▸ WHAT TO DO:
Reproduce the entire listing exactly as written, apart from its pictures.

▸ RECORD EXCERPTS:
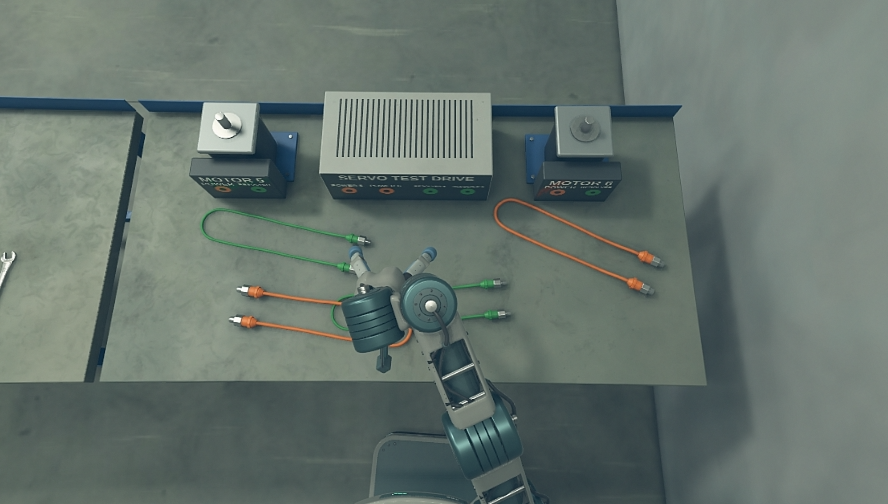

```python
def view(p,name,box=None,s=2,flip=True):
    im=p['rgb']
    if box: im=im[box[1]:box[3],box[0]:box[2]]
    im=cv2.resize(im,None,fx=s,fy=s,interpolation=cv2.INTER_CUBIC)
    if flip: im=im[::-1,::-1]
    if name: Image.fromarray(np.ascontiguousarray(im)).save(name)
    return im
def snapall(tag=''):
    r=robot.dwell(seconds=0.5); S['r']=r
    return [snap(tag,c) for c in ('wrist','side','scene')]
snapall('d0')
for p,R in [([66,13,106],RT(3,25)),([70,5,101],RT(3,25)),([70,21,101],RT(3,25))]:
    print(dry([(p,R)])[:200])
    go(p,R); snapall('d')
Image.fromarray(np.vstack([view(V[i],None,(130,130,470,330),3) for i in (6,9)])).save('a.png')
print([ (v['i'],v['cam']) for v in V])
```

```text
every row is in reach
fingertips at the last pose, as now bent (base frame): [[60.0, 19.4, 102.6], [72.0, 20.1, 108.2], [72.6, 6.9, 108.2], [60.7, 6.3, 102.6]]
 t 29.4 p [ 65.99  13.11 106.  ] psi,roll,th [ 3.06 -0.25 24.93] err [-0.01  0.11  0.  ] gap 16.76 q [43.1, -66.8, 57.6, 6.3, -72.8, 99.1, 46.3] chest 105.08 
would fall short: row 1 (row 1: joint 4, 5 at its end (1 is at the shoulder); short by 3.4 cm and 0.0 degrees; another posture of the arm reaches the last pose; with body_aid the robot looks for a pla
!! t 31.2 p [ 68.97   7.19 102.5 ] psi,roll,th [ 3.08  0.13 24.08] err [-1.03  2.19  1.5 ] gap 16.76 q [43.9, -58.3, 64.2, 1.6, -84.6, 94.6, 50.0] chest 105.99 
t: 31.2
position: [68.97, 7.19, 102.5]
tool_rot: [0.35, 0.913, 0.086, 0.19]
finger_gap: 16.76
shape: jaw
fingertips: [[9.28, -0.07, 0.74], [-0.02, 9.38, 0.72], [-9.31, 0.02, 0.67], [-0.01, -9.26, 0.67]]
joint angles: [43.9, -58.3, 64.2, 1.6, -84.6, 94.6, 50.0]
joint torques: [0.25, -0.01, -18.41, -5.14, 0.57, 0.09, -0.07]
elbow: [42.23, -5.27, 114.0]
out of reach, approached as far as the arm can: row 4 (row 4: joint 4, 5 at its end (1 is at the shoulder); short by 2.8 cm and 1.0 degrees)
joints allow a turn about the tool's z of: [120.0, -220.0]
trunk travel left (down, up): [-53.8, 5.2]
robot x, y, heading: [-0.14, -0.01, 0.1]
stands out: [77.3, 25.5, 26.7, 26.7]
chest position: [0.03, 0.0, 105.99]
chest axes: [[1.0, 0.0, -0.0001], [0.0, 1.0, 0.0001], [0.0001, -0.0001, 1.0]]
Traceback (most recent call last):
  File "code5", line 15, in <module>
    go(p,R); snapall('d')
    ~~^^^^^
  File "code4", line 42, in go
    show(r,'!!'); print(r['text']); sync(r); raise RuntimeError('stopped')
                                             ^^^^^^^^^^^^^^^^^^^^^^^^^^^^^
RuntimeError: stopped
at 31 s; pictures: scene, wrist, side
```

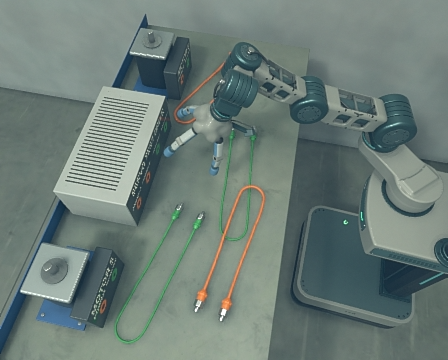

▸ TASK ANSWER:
```python
def view(p,name,box=None,s=2,flip=True):
    im=p['rgb']
    if box: im=im[box[1]:box[3],box[0]:box[2]]
    im=cv2.resize(im,None,fx=s,fy=s,interpolation=cv2.INTER_CUBIC)
    if flip: im=im[::-1,::-1]
    if name: Image.fromarray(np.ascontiguousarray(im)).save(name)
    return im
def snapall(tag=''):
    r=robot.dwell(seconds=0.5); S['r']=r
    return [snap(tag,c) for c in ('wrist','side','scene')]
snapall('d0')
for p,R in [([66,13,106],RT(3,25)),([70,5,101],RT(3,25)),([70,21,101],RT(3,25))]:
    print(dry([(p,R)])[:200])
    go(p,R); snapall('d')
Image.fromarray(np.vstack([view(V[i],None,(130,130,470,330),3) for i in (6,9)])).save('a.png')
print([ (v['i'],v['cam']) for v in V])
```

```text
every row is in reach
fingertips at the last pose, as now bent (base frame): [[60.0, 19.4, 102.6], [72.0, 20.1, 108.2], [72.6, 6.9, 108.2], [60.7, 6.3, 102.6]]
 t 29.4 p [ 65.99  13.11 106.  ] psi,roll,th [ 3.06 -0.25 24.93] err [-0.01  0.11  0.  ] gap 16.76 q [43.1, -66.8, 57.6, 6.3, -72.8, 99.1, 46.3] chest 105.08 
would fall short: row 1 (row 1: joint 4, 5 at its end (1 is at the shoulder); short by 3.4 cm and 0.0 degrees; another posture of the arm reaches the last pose; with body_aid the robot looks for a pla
!! t 31.2 p [ 68.97   7.19 102.5 ] psi,roll,th [ 3.08  0.13 24.08] err [-1.03  2.19  1.5 ] gap 16.76 q [43.9, -58.3, 64.2, 1.6, -84.6, 94.6, 50.0] chest 105.99 
t: 31.2
position: [68.97, 7.19, 102.5]
tool_rot: [0.35, 0.913, 0.086, 0.19]
finger_gap: 16.76
shape: jaw
fingertips: [[9.28, -0.07, 0.74], [-0.02, 9.38, 0.72], [-9.31, 0.02, 0.67], [-0.01, -9.26, 0.67]]
joint angles: [43.9, -58.3, 64.2, 1.6, -84.6, 94.6, 50.0]
joint torques: [0.25, -0.01, -18.41, -5.14, 0.57, 0.09, -0.07]
elbow: [42.23, -5.27, 114.0]
out of reach, approached as far as the arm can: row 4 (row 4: joint 4, 5 at its end (1 is at the shoulder); short by 2.8 cm and 1.0 degrees)
joints allow a turn about the tool's z of: [120.0, -220.0]
trunk travel left (down, up): [-53.8, 5.2]
robot x, y, heading: [-0.14, -0.01, 0.1]
stands out: [77.3, 25.5, 26.7, 26.7]
chest position: [0.03, 0.0, 105.99]
chest axes: [[1.0, 0.0, -0.0001], [0.0, 1.0, 0.0001], [0.0001, -0.0001, 1.0]]
Traceback (most recent call last):
  File "code5", line 15, in <module>
    go(p,R); snapall('d')
    ~~^^^^^
  File "code4", line 42, in go
    show(r,'!!'); print(r['text']); sync(r); raise RuntimeError('stopped')
                                             ^^^^^^^^^^^^^^^^^^^^^^^^^^^^^
RuntimeError: stopped
at 31 s; pictures: scene, wrist, side
```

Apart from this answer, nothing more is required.